I just wanted to be an entertainer and I told my
father. He made me promise him that I must not
disappoint him and return home a failure. He told me
to do it for the right reason. At that time parents
would never allow their kids go into acting, it
didn’t carry the respect like it carries now. People
have the impression that once you go into acting
you’ll be wayward and do drugs. Failure meant, don’t
let me hear that you got pregnant or get into drugs.
I’ve never been a wayward child and that instilled
fear that I must not mess things up because I wanted
my parents to be proud of me.
I nearly passed out when I got my first N10,000 fee.
My career as an actress started as fun initially
because I never thought I would take it up as a
profession. I came to Lagos and the first thing I
wanted to do was sing. I went to Klink Studio and
met Kingsley Ogoro. He was training me to start
doing radio jingles. In the course of my singing a
friend of mine came and invited me to accompany her
to an audition. Other girls were auditioned but I
didn’t participate because I was not there for that
purpose. As I was leaving a guy told me to go and
audition and I went, read my lines and left.

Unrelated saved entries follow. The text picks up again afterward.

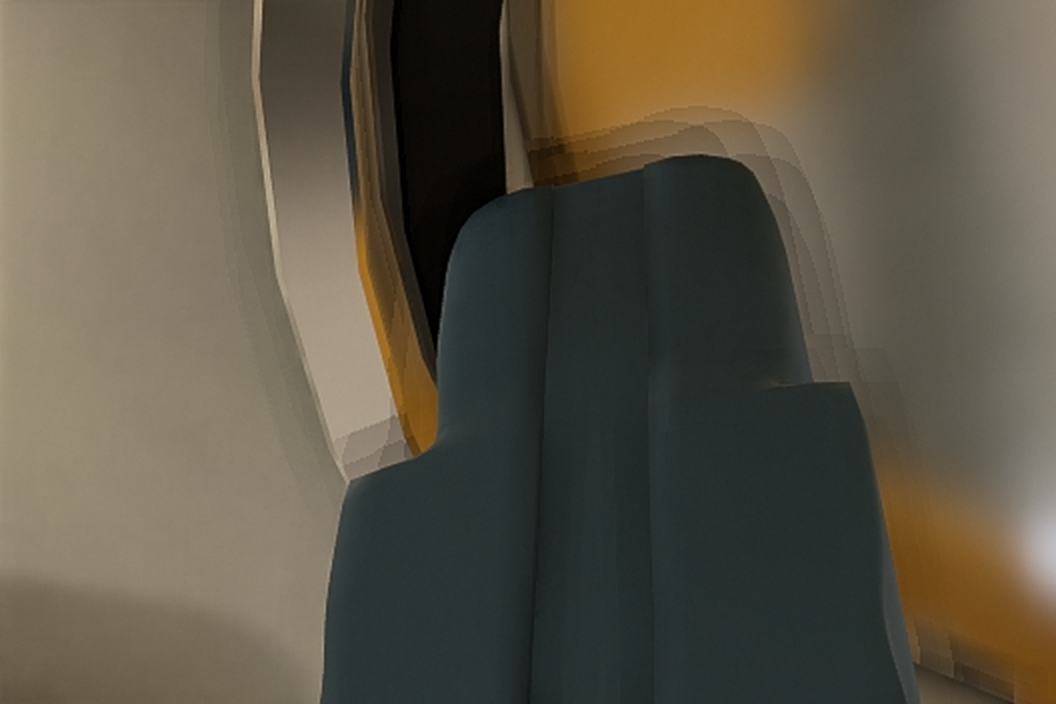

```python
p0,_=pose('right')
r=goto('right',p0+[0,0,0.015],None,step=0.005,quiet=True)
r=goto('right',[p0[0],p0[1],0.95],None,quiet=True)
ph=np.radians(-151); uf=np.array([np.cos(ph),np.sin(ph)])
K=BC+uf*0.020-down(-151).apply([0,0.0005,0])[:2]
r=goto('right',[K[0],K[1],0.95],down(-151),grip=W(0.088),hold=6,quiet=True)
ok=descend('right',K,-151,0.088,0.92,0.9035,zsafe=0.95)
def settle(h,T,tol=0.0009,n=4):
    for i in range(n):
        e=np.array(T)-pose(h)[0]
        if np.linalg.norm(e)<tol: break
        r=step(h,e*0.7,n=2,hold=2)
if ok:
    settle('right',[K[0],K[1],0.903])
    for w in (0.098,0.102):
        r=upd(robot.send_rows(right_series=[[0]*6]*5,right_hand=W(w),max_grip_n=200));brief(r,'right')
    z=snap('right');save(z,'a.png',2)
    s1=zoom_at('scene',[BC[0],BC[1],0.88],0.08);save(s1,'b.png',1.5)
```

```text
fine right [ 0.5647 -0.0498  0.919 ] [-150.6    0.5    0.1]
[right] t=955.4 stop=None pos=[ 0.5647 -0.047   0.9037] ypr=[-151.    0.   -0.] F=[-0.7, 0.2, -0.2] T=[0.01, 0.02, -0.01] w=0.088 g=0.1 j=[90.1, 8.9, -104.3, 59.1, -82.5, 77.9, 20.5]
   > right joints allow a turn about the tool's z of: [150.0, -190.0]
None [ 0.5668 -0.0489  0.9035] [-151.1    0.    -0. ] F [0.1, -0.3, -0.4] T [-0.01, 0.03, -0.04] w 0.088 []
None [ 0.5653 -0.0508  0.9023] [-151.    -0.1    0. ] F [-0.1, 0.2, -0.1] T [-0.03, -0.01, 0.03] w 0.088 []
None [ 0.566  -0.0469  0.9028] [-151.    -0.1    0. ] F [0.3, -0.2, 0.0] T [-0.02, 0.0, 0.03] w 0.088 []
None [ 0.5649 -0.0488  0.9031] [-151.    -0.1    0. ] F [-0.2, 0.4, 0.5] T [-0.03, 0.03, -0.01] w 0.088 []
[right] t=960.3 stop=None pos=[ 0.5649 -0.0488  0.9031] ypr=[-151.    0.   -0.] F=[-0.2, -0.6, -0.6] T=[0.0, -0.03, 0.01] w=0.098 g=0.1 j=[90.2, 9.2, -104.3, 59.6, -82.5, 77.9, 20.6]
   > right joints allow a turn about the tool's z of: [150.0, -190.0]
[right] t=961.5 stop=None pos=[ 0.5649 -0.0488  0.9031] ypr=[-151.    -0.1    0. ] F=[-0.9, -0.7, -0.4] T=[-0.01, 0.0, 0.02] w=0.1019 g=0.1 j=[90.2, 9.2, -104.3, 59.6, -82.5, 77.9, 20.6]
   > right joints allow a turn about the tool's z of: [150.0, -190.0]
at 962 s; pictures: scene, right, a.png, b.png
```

Three weeks later I was told I got the part. They
said they were going to pay me N10 000. I nearly
passed out because that was in 1995 and my salary
was N700 at Klink Studio. The movie was titled
‘Abused’. I played the role of Freda, it wasn’t the
lead role. I was just one of those that played major
roles. That was a good start for someone starting
out. After that it was easier because other
producers watched the movie and started calling me
for jobs.
I didn’t know most of the actors and actresses very
well but I’d seen Omotola’s movie before that time
and I think it was very nice. But the first person
that struck me then was Kenneth Okonkwo because of
‘Living in Bondage’. I shouted ‘Andy’ when I saw him
and ran to hug him. I asked the director if I was
going to act with them and he said yes. I said ‘oh
my God, how am I going to do it’. But they were very
good to me and they helped me understand my lines.

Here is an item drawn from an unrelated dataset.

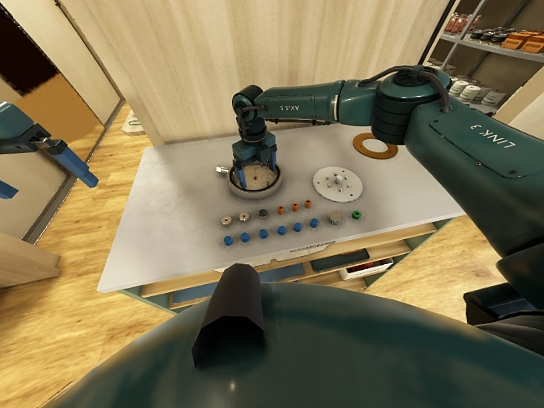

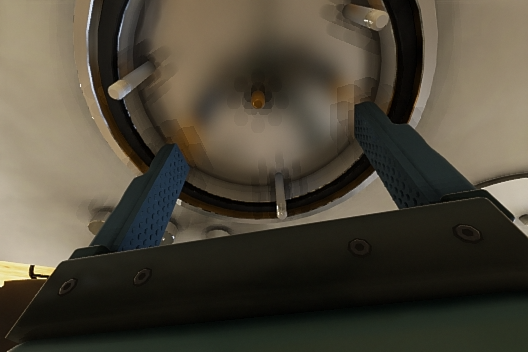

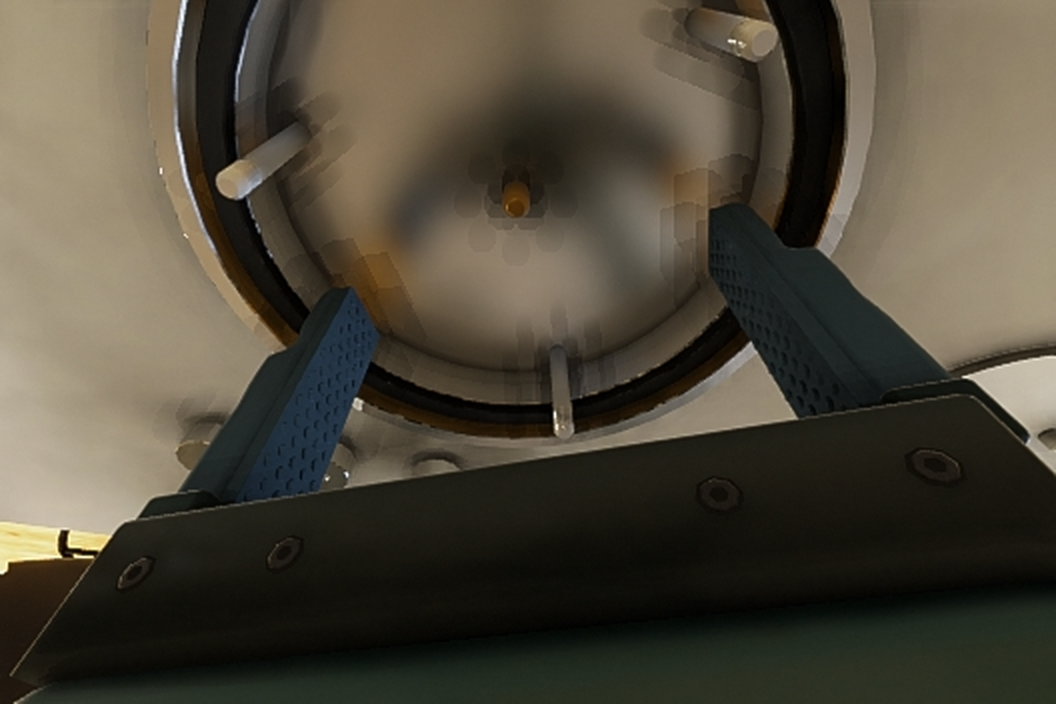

I went back to school to study Theatre Arts and I
was the only female Directing student in my
graduating year in UNILAG. I don’t think you learn
to be an actress. It’s more of natural talent. There
are some things you can learn but if you don’t have
the talent it’s not going to be possible. In primary
school, they always called me to play the role of
Mary or Queen of Sheba and the likes. My mother
noticed that I liked to act but never thought it
would become a major thing in my life. But when I
saw that it was worth looking into, I went to study
Theatre Art in University of Lagos (UNILAG).

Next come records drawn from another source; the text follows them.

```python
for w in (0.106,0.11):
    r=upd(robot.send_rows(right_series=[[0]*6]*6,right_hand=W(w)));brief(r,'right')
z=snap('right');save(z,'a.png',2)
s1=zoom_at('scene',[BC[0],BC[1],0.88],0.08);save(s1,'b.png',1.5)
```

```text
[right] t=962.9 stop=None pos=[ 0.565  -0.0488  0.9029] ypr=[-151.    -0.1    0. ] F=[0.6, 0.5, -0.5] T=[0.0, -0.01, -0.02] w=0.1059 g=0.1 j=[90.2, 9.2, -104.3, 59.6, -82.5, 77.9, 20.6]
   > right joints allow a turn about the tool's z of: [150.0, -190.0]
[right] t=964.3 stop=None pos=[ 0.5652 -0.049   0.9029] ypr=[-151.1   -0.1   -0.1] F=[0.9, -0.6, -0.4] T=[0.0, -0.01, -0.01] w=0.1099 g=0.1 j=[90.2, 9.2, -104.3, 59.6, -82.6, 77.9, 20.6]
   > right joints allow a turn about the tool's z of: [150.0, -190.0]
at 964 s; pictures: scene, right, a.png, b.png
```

Going to UNILAG for me was great because before you
can say you are a professional you need to
understand some things about the profession. It was
a bit hectic for me because it was in school that I
had my two children. I was married while I was a
student, had my children and was working in-between.
It wasn’t very easy but we were grateful because we
had lecturers that understood our schedule. I
graduated in 2004. I left with 2.1 (Second Class
Upper). I received my certificate three weeks ago. I
would have made a first class but I was four points
away from that. I knew I would come out with a great
result and that part of my life will not be a waste
and I’ll be able to tell my children the truth, not
parents that would just tell story.
After that I was ready to go as an actress and I was
not just an actress. I was the only female directing
student that graduated that particular year. I knew
that after a while I’ll go behind cameras and teach
and train people about acting. With my degree, I
brought techniques into my profession. For instance
there is no part of the world you will push me to
that I’ll not understand the language of acting just
like banking or journalism. When you are empowered
with techniques you will be able to understand when
your director says I want you to give me an empathy
look or method acting.
If a producer says come to my office at 8pm and you
carry yourself and dress funny and go there, what
are you looking for in somebody’s office at 8pm when
the others have auditioned during the day?
A lot of people kept saying there are temptations in
the industry, that before you get roles you have to
do one thing or the other with the producer but to
my greatest surprise I just found out that it was
just people that are coming into the industry for
the wrong reasons that are going through all of that
because if you are a disciplined person and you have
talent and you attend an audition and they feel that
you are good enough I don’t think anybody will want
to spoil his production by just packing in people
that don’t have the faintest idea of what to do.
For me it’s a matter of how you carry yourself, if I
come to you and I say I want to act in your movie
and you say ok come and audition and I come and I go
home and you call me to come and act, it’s different
from you saying come to my office at 8pm and you
carry yourself and dress funny and go there. What
are you looking for in somebody’s office at 8pm when
the others have auditioned during the day? It was a
matter of who am I for me. Am I good enough to get
the job or will I get it based on merit? The moment
that I have to do something extra to get something
then I’m not meant to do it. I walk away but because
of the way most of us carried ourselves, we didn’t
have to face all that harassment because from day
one we identified who we were and how we were. If
you don’t give me the job, no problem.
I will head back to my studio continue my radio
jingle, collect my money at the end of the month and
go home. Those things were there but I did not enter
into that because of money, fame but because I found
something that was a passion of mine, that I wanted
to do and actually make positive impact on the
future. I was very fortunate that I didn’t have to
pass through all of that. I don’t mix business with
pleasure. Everybody knows that about me. If you see
me outside the production, that is a different ball
game but if you come to me based on the fact that
you are a producer or director, I can’t date you.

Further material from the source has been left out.